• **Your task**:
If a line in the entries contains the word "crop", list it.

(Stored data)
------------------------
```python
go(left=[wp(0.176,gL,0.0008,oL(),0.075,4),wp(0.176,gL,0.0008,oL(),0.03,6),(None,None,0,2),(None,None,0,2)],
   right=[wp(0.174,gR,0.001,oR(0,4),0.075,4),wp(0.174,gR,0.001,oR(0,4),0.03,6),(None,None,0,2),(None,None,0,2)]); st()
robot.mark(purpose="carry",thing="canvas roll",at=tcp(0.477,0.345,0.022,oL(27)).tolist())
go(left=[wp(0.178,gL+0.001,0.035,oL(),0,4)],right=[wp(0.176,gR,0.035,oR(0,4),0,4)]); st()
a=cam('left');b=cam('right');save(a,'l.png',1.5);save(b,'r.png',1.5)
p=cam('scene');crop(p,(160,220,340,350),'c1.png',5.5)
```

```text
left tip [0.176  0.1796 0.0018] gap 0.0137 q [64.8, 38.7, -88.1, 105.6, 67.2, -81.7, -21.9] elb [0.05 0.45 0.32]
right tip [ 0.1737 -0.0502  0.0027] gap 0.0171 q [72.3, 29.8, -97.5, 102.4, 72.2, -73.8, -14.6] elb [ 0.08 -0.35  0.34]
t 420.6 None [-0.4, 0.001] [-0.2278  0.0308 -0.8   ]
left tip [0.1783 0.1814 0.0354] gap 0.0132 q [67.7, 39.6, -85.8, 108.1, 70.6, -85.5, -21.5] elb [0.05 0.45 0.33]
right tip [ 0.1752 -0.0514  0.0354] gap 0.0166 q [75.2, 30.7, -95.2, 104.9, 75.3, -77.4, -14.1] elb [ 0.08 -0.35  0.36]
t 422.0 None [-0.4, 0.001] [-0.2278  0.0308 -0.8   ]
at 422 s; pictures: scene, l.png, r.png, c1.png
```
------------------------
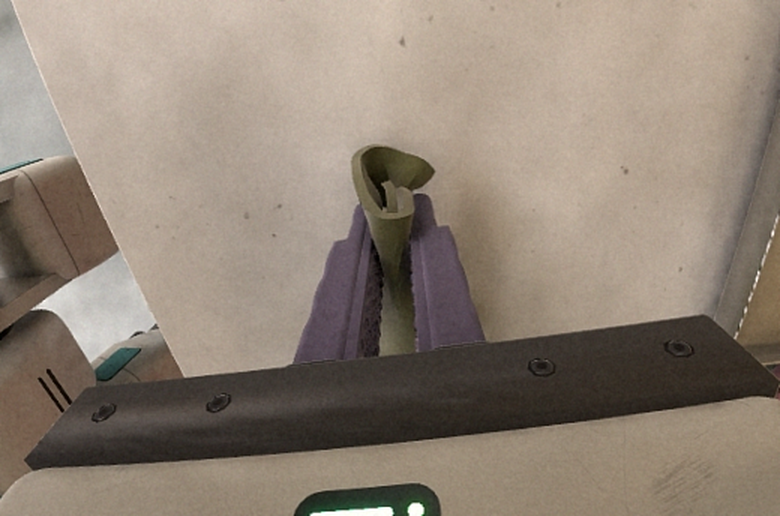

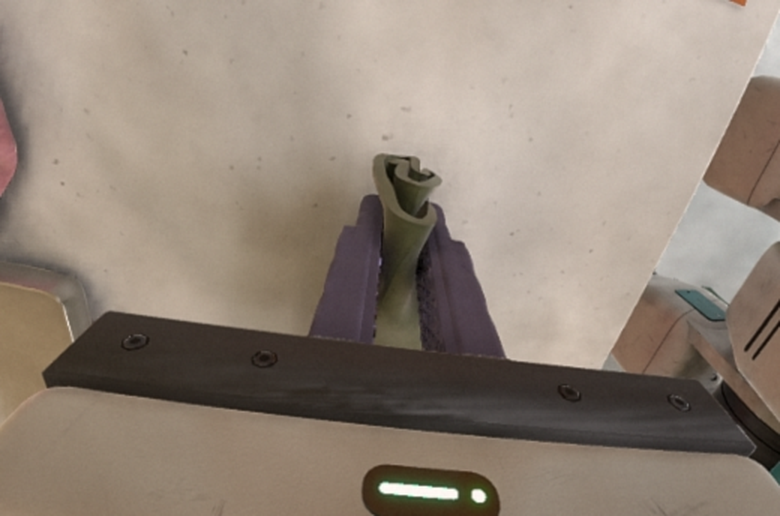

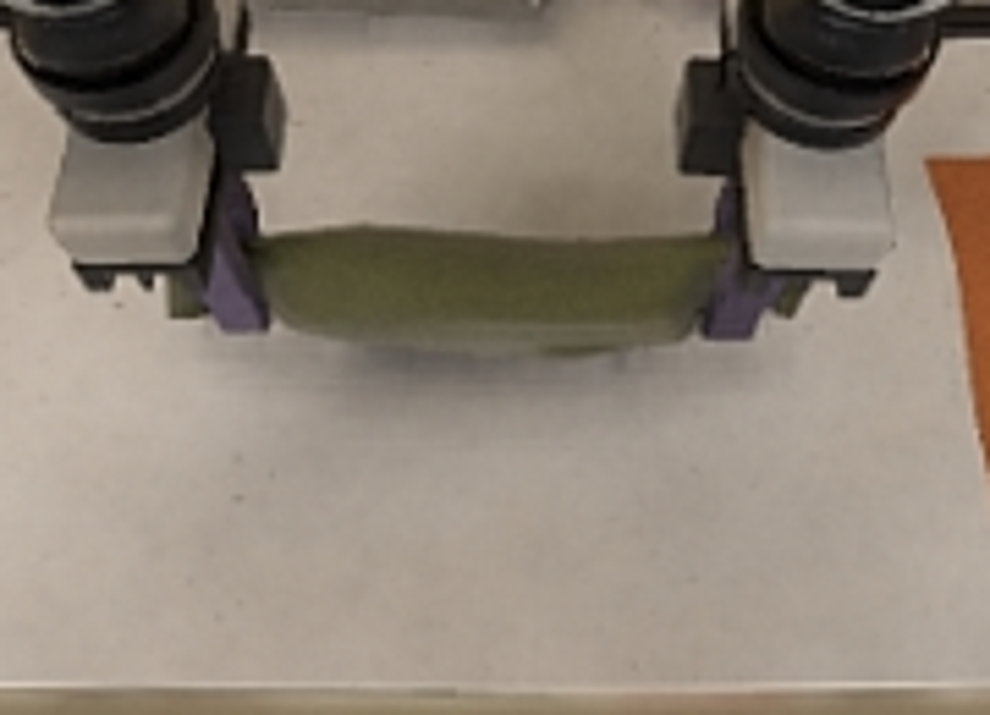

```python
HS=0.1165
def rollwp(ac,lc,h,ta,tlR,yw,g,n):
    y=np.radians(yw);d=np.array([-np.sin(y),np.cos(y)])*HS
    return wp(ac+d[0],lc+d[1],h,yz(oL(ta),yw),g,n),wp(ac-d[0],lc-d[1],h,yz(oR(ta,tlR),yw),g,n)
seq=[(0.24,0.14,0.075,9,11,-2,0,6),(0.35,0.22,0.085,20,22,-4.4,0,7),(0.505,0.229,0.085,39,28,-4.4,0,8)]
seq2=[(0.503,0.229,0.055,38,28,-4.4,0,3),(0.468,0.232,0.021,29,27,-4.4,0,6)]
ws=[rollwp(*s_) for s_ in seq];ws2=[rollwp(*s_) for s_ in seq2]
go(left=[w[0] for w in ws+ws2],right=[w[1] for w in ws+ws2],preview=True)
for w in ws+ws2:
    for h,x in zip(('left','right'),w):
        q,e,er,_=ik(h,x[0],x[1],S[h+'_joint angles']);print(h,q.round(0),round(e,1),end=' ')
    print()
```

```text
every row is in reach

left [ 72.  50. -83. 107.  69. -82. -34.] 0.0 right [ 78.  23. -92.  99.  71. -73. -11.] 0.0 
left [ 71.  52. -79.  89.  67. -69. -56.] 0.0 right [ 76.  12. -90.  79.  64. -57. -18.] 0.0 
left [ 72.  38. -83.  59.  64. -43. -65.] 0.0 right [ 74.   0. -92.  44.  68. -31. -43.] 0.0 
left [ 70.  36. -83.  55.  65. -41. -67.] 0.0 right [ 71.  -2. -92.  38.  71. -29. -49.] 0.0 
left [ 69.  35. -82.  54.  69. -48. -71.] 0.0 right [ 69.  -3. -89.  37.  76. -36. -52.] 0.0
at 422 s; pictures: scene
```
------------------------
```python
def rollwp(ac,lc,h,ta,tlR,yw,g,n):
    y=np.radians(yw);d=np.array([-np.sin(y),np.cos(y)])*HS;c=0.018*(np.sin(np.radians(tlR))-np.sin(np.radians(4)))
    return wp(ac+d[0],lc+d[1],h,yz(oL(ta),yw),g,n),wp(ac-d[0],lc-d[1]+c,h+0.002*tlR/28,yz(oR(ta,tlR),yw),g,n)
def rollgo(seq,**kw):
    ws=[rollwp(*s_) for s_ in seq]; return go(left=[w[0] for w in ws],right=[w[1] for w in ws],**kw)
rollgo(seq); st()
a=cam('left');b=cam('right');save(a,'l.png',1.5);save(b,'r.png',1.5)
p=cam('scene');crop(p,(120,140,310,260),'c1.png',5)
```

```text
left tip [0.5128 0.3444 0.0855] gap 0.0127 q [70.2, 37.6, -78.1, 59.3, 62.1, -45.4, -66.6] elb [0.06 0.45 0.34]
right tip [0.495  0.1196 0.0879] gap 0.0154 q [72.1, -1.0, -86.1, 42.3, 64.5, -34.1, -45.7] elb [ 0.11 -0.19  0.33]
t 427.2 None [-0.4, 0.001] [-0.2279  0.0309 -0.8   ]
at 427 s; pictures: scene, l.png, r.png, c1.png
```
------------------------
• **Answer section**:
p=cam('scene');crop(p,(160,220,340,350),'c1.png',5.5)
p=cam('scene');crop(p,(120,140,310,260),'c1.png',5)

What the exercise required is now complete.